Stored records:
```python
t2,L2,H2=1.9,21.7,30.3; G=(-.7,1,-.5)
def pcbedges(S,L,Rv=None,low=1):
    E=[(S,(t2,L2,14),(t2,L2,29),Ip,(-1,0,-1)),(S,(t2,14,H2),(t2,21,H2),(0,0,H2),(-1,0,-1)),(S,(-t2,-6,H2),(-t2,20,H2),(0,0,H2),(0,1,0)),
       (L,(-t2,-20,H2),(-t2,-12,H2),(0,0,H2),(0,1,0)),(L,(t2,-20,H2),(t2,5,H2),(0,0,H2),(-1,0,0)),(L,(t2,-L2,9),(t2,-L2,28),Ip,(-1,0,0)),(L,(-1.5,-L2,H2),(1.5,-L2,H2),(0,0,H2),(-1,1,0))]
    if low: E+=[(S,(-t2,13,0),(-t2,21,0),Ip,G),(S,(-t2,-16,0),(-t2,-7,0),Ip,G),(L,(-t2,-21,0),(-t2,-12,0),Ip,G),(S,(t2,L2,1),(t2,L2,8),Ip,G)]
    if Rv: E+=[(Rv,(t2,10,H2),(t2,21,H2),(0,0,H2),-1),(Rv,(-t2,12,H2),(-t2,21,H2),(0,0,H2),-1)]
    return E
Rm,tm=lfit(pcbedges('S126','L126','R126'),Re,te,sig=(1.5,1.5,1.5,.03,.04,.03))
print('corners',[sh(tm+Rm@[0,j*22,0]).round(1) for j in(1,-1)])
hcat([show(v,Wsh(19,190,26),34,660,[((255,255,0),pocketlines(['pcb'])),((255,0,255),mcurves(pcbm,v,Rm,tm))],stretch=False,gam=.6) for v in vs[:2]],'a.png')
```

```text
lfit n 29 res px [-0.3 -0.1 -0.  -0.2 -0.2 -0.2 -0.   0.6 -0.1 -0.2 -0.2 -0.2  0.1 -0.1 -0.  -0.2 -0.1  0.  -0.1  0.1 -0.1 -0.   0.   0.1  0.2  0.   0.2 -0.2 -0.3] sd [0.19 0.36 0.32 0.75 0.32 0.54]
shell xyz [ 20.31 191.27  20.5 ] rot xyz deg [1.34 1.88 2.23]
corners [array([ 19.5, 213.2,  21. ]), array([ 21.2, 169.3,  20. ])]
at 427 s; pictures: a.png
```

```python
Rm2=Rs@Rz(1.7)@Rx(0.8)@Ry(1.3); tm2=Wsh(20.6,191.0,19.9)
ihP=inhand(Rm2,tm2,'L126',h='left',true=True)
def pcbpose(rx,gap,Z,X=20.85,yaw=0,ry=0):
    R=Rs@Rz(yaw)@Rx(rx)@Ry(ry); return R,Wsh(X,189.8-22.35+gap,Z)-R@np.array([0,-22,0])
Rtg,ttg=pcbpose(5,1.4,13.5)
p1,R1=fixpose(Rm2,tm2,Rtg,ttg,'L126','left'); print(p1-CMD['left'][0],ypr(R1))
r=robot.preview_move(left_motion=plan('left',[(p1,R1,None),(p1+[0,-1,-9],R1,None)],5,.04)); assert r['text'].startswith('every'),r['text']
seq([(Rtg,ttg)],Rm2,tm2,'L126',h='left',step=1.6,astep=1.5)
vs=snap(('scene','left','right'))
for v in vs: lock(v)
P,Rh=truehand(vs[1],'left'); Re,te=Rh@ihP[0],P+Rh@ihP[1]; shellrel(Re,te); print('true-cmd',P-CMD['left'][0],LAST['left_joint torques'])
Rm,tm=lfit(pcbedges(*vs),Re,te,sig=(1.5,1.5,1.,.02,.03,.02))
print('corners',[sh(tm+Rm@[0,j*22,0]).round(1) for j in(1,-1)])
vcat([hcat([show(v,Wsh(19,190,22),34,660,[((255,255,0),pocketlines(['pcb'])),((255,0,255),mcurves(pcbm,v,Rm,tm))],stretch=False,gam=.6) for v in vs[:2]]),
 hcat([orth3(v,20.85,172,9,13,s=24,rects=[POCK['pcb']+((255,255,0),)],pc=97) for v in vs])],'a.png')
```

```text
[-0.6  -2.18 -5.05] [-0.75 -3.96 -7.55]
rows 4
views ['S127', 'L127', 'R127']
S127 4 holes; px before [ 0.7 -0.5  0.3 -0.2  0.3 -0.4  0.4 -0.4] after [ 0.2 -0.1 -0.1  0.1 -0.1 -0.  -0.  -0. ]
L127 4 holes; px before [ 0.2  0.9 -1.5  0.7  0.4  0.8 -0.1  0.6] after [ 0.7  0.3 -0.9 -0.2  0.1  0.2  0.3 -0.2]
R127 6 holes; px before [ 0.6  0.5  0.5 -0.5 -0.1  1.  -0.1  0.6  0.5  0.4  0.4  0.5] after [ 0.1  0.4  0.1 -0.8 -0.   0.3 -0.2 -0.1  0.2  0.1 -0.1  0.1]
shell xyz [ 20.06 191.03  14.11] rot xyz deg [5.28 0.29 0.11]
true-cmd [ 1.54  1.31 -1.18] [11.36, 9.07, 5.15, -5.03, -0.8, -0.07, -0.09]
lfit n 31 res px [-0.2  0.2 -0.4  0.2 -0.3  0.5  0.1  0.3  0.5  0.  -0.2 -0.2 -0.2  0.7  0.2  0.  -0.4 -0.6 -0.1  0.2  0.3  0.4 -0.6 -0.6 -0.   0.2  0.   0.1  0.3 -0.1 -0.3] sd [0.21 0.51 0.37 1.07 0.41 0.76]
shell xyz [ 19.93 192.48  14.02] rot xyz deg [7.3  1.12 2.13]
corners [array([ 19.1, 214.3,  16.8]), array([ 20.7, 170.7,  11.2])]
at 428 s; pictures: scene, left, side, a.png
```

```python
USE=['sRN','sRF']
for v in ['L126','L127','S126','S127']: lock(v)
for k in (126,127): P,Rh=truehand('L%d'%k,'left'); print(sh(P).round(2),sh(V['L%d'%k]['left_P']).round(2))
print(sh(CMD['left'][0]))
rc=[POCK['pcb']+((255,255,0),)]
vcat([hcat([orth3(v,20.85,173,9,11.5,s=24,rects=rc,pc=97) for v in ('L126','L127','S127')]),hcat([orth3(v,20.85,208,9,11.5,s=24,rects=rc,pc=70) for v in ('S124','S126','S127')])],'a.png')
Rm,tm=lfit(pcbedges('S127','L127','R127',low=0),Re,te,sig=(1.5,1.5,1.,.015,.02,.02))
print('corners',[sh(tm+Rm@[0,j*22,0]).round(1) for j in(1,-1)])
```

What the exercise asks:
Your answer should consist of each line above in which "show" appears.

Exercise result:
hcat([show(v,Wsh(19,190,26),34,660,[((255,255,0),pocketlines(['pcb'])),((255,0,255),mcurves(pcbm,v,Rm,tm))],stretch=False,gam=.6) for v in vs[:2]],'a.png')
vcat([hcat([show(v,Wsh(19,190,22),34,660,[((255,255,0),pocketlines(['pcb'])),((255,0,255),mcurves(pcbm,v,Rm,tm))],stretch=False,gam=.6) for v in vs[:2]]),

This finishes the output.